Alle cinque l’arcivescovo mugugna piuttosto platealmente perché c’erano
da cantare i Vespri ma finché non passa il Re non se ne parla.
Mentre lui mugugna, c’è chi non la tiene più e fa
pipì contro il portone della cattedrale. Noi godiamo beffardamente
anche di questo, perché l’arcivescovo, con tutti i suoi
rubini e lapislazzuli, mai una volta che mandi un pacco-dono ai più miserabili
del suo gregge.
Poi finalmente, verso sera, eccolo che arriva, il Re. Eravamo rimasti
ormai solo noi, con i soldati che vacillavano e si tenevano svegli giocando
a carte. Sentiamo questo rombo che si avvicina, ed eccoti la carrozza
che appare in mezzo a una nube di polvere e di sassi schizzati, correndo
al galoppo forsennato. Questione di un attimo, neanche il tempo di sbracciarsi
e urlare a dovere, ed era già passata, lasciandoci la visione fugace
del Re che con una mano si teneva la parrucca e con l’altra il
mantello svolazzante; non gli restavano altre mani né per salutare
né, figuriamoci, per lanciarci monetine. La scorta non gli teneva
dietro, tanto che l’ultimo dei cavalieri, colpito in fronte da
un ciottolo, è caduto ed è stato portato via tutto rintronato,
mentre il cavallo scosso prendeva un’altra strada e a quest’ora
avrà attraversato le frontiere.
Così finalmente abbiamo potuto tornarcene sotto il nostro ponte,
più sbrindellati e a digiuno di come ne eravamo partiti. Nessuno
ci ha scortati, stavolta: ci hanno semplicemente sbolognati, ignorati,
siamo tornati a essere invisibili, praticamente inesistenti.

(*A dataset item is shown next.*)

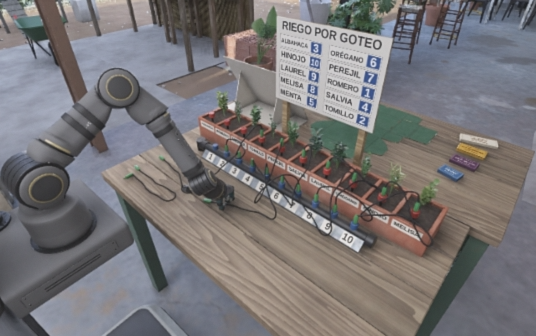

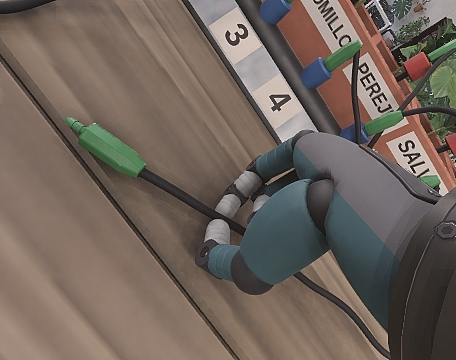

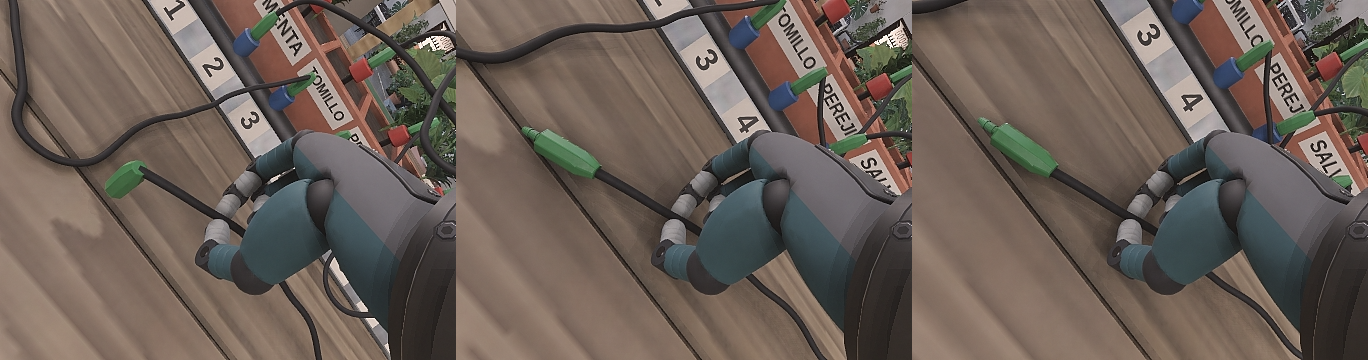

Con gli stracci nuovi abbiamo acceso un fuoco e con le bucce di arance
lasciate per terra dai bravi cittadini abbiamo cenato.
Il Re si era dimenticato del corteo. Svegliatosi troppo tardi dopo aver
fatto le ore piccole con la moglie del capocuoco di corte, aveva cercato
di rimediare con quella corsa folle, ma ormai nessuno lo aspettava più.
Solo noi, i Reietti del regno, abbiamo visto il Re.
Povero Re. E povero anche il cavallo.